He chortled at her reaction. “I thought you’d like that. He’s an ‘operative’ for a private security company in California. Those guys are bad asses. And they get paid the big bucks.” She couldn’t miss the twinkle in his eye that told her he wasn’t finished with her yet. “When I told him you’re the chief of police, he looked about as stunned as you do now.”
“So he’s staying longer than a few days?”
“Few weeks, at least. Haven’t you been listenin’? He’s tryin’ to steal your case.”
She shook her head. “Oh, no. That’s definitely not going to happen.”
“Any chance you’d like to thank me for the notice?”
She narrowed her eyes. “Thank you in what way?”
He sighed. “Didn’t think so.”
Ignoring his reference to thanking him, she moved on to her next question. “Where’s he staying?”
“Don’t know. But it can’t be far.” He clapped his hands together. “Anyway, it’s been fun but I gotta dash. Someone’s waitin’ for me.”
She didn’t ask who. She didn’t want to know about Starkey’s dealings because most of them were illegal. She was too preoccupied at the moment, anyway. “Right.” She waved numbly but made no move to go back inside.
Several seconds passed before a neighbor called good-morning and she realized she was still standing in the doorway, staring after Starkey.

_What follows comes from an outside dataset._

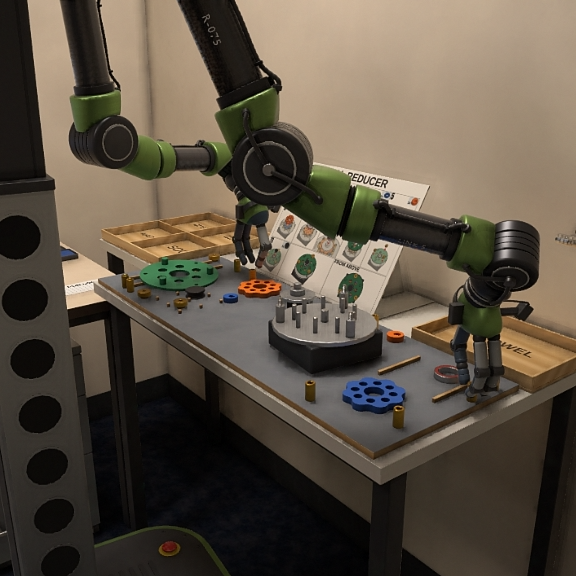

With a polite nod for old man Phil, who shuffled past her on his morning walk, she went back into the house, trying to convince herself that Roderick Guerrero had forgotten all about that Homecoming incident. But the memory of returning home to hear from her mother that he’d shown up in a suit and was carrying a corsage made her groan.

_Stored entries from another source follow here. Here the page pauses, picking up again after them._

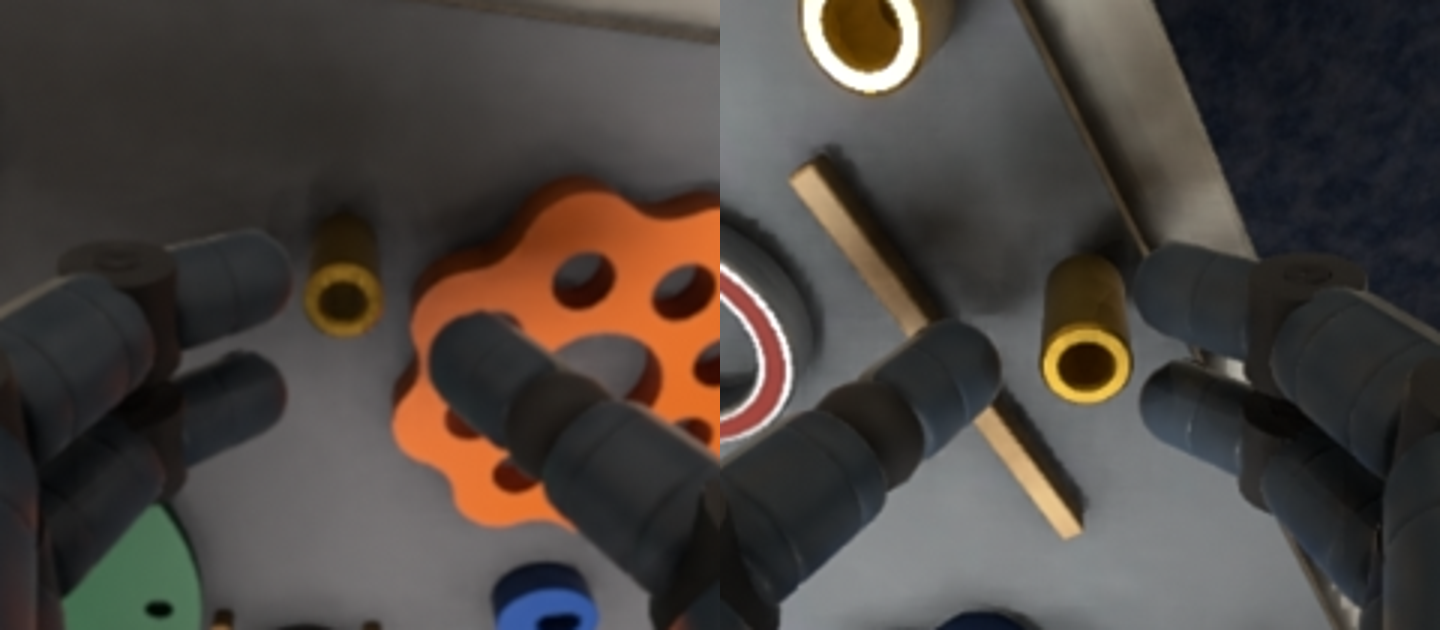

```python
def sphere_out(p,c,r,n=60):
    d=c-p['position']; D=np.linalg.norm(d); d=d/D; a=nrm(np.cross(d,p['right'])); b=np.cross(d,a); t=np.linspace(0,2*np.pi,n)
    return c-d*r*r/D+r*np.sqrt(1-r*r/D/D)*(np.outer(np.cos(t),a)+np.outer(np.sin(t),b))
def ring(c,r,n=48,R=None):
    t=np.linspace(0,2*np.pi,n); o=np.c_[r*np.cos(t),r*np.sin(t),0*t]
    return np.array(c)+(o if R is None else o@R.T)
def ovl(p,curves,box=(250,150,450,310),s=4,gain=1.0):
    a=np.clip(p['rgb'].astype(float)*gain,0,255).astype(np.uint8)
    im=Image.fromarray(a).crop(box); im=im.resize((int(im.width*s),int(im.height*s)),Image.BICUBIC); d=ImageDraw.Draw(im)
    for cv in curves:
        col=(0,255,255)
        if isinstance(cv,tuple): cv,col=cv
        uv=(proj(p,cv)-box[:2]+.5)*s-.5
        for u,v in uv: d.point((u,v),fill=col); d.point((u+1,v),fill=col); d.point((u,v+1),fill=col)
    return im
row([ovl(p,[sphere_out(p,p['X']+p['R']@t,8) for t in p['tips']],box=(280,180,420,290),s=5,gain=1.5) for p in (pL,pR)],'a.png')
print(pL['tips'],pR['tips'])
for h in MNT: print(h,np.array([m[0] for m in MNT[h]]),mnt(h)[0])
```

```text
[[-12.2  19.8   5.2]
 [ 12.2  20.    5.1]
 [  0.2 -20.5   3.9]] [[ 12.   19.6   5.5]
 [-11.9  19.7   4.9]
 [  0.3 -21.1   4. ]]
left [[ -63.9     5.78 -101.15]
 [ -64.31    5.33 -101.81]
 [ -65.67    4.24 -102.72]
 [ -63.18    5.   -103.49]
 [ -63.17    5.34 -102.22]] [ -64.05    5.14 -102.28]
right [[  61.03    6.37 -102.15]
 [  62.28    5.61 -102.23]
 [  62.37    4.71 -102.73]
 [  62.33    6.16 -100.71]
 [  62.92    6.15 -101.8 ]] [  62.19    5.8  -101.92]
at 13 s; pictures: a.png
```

Who was she kidding? He’d remember….

7
“Rod? You in there?”
It was his father. Already. Jorge must’ve told him. Or Starkey. Or someone else who’d seen him having breakfast at Bailey’s.
Reluctant to be disturbed, he raised his head from the pillow. “I’m sleeping!”
“I brought you something” came the response.
“Whatever it is, I don’t want it.”
“I think you will. Open the door.”
Rod muttered a curse. This was his own fault for driving out to the ranch this morning. But it didn’t matter. His father would’ve learned of his presence sooner or later. Bordertown was too small for anyone to remain anonymous for long. “Will you go away if I do?”
There was a slight pause. “If that’s what you want.”
Kicking off the sheet, he rolled out of bed and yanked on a pair of shorts. “What now?” he demanded as he jerked open the door.
Bruce handed him a stack of newspapers. “These have articles about the killings. I thought you might like to read them. They’ll give you a feel for what’s happened and what’s been done about it so far.”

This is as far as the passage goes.